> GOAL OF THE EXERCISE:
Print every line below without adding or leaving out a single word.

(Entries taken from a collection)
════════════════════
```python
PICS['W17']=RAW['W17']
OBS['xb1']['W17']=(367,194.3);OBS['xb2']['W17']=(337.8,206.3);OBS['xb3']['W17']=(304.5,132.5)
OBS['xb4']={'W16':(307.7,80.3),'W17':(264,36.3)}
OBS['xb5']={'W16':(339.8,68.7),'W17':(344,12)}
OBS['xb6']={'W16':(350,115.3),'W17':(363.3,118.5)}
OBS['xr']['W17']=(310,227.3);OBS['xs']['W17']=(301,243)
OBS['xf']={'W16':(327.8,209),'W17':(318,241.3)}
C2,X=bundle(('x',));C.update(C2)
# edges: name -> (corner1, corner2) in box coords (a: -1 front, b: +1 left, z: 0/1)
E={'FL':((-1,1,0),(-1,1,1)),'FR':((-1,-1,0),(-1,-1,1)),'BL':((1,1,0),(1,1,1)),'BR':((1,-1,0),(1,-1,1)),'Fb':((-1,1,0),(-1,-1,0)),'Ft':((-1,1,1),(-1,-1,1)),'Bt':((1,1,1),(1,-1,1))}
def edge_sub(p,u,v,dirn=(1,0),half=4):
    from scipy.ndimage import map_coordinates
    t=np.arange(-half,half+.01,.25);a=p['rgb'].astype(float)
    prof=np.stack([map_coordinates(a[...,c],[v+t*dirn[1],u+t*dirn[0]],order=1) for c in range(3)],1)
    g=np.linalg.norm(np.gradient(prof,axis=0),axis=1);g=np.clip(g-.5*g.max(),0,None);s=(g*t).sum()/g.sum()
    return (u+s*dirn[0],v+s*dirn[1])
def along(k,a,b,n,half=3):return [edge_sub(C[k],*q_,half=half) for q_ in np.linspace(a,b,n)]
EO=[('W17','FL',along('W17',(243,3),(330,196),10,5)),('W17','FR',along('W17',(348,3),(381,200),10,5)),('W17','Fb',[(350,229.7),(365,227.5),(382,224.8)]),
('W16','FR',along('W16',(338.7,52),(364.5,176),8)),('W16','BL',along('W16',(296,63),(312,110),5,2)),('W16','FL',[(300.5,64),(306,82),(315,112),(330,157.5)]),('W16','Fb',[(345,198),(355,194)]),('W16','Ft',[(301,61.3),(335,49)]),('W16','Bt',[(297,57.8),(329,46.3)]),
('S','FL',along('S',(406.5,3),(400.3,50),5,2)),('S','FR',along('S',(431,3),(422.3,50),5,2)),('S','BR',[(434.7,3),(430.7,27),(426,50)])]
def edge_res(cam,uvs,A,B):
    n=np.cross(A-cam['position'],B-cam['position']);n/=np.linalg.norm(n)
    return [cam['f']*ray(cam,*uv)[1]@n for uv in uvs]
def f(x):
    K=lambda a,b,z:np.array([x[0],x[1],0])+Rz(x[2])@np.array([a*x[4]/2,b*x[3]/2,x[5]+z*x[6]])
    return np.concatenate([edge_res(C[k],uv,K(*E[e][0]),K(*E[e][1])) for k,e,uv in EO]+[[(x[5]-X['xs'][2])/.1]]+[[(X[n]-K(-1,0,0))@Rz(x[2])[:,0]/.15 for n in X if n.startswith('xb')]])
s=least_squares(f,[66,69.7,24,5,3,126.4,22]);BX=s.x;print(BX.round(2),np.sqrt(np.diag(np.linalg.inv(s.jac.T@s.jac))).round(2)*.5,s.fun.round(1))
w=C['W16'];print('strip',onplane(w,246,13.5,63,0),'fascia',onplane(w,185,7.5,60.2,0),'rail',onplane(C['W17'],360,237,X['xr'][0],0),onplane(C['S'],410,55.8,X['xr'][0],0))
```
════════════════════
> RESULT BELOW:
```python
PICS['W17']=RAW['W17']
OBS['xb1']['W17']=(367,194.3);OBS['xb2']['W17']=(337.8,206.3);OBS['xb3']['W17']=(304.5,132.5)
OBS['xb4']={'W16':(307.7,80.3),'W17':(264,36.3)}
OBS['xb5']={'W16':(339.8,68.7),'W17':(344,12)}
OBS['xb6']={'W16':(350,115.3),'W17':(363.3,118.5)}
OBS['xr']['W17']=(310,227.3);OBS['xs']['W17']=(301,243)
OBS['xf']={'W16':(327.8,209),'W17':(318,241.3)}
C2,X=bundle(('x',));C.update(C2)
# edges: name -> (corner1, corner2) in box coords (a: -1 front, b: +1 left, z: 0/1)
E={'FL':((-1,1,0),(-1,1,1)),'FR':((-1,-1,0),(-1,-1,1)),'BL':((1,1,0),(1,1,1)),'BR':((1,-1,0),(1,-1,1)),'Fb':((-1,1,0),(-1,-1,0)),'Ft':((-1,1,1),(-1,-1,1)),'Bt':((1,1,1),(1,-1,1))}
def edge_sub(p,u,v,dirn=(1,0),half=4):
    from scipy.ndimage import map_coordinates
    t=np.arange(-half,half+.01,.25);a=p['rgb'].astype(float)
    prof=np.stack([map_coordinates(a[...,c],[v+t*dirn[1],u+t*dirn[0]],order=1) for c in range(3)],1)
    g=np.linalg.norm(np.gradient(prof,axis=0),axis=1);g=np.clip(g-.5*g.max(),0,None);s=(g*t).sum()/g.sum()
    return (u+s*dirn[0],v+s*dirn[1])
def along(k,a,b,n,half=3):return [edge_sub(C[k],*q_,half=half) for q_ in np.linspace(a,b,n)]
EO=[('W17','FL',along('W17',(243,3),(330,196),10,5)),('W17','FR',along('W17',(348,3),(381,200),10,5)),('W17','Fb',[(350,229.7),(365,227.5),(382,224.8)]),
('W16','FR',along('W16',(338.7,52),(364.5,176),8)),('W16','BL',along('W16',(296,63),(312,110),5,2)),('W16','FL',[(300.5,64),(306,82),(315,112),(330,157.5)]),('W16','Fb',[(345,198),(355,194)]),('W16','Ft',[(301,61.3),(335,49)]),('W16','Bt',[(297,57.8),(329,46.3)]),
('S','FL',along('S',(406.5,3),(400.3,50),5,2)),('S','FR',along('S',(431,3),(422.3,50),5,2)),('S','BR',[(434.7,3),(430.7,27),(426,50)])]
def edge_res(cam,uvs,A,B):
    n=np.cross(A-cam['position'],B-cam['position']);n/=np.linalg.norm(n)
    return [cam['f']*ray(cam,*uv)[1]@n for uv in uvs]
def f(x):
    K=lambda a,b,z:np.array([x[0],x[1],0])+Rz(x[2])@np.array([a*x[4]/2,b*x[3]/2,x[5]+z*x[6]])
    return np.concatenate([edge_res(C[k],uv,K(*E[e][0]),K(*E[e][1])) for k,e,uv in EO]+[[(x[5]-X['xs'][2])/.1]]+[[(X[n]-K(-1,0,0))@Rz(x[2])[:,0]/.15 for n in X if n.startswith('xb')]])
s=least_squares(f,[66,69.7,24,5,3,126.4,22]);BX=s.x;print(BX.round(2),np.sqrt(np.diag(np.linalg.inv(s.jac.T@s.jac))).round(2)*.5,s.fun.round(1))
w=C['W16'];print('strip',onplane(w,246,13.5,63,0),'fascia',onplane(w,185,7.5,60.2,0),'rail',onplane(C['W17'],360,237,X['xr'][0],0),onplane(C['S'],410,55.8,X['xr'][0],0))
```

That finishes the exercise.